I have pulled back the curtains now, diary, and I am about to bid you farewell. I have a bigger part to play now. I leave you with these last words from Teddy, a man who wasn’t much.
The full moon shines above me, the mother of the night. I can hear her call, hear my blood cry for her silver touch. My heart races; I am alive. My wings twitch, impatient to join the night. This is where I belong; the ruler and master of the sky. I can see the world below me, bathed in the shadows of the moonlight. Such a wondrous sight I have never seen before. I’ve jumped up from my balcony, onto the roof of this small block of flats with ease, it must have been at least two stories high, but it was effortless. Everything is effortless now; the power that runs through my veins is like liquid fire. The world is waiting for me, the moon’s bright light calls to me.
Forgive me diary, this is where we part.
The diary fell unnoticed to the floor. A shadow passes over it, a gust ruffling through the pages.
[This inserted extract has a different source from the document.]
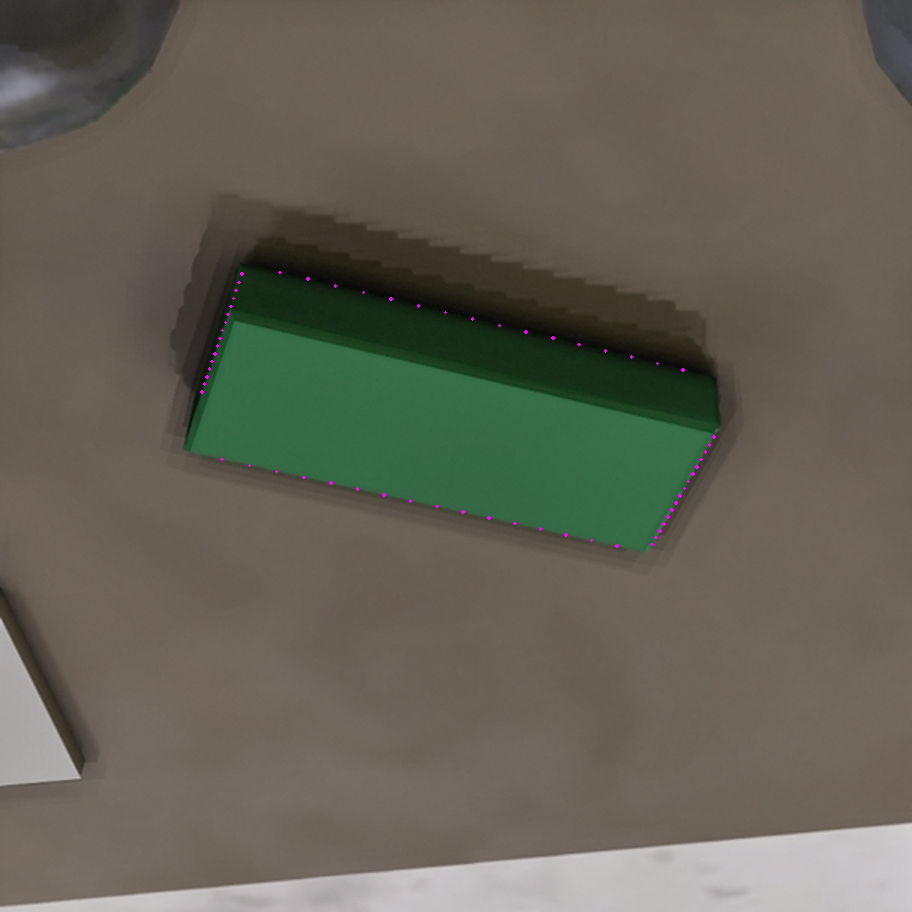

A large figure, dark against the night sky, swoops down off the roof of the building, soaring on the wind. It circles once around the roof gracefully, then takes a steep dive, racing through the moon washed city. As it passes the moon, its silhouette is seen.
Taller than a man, the figure sails through the sky, its large wings stretched out either side of it. As it passes the moon, it disappears against the shadows of the night, never seen or heard of again.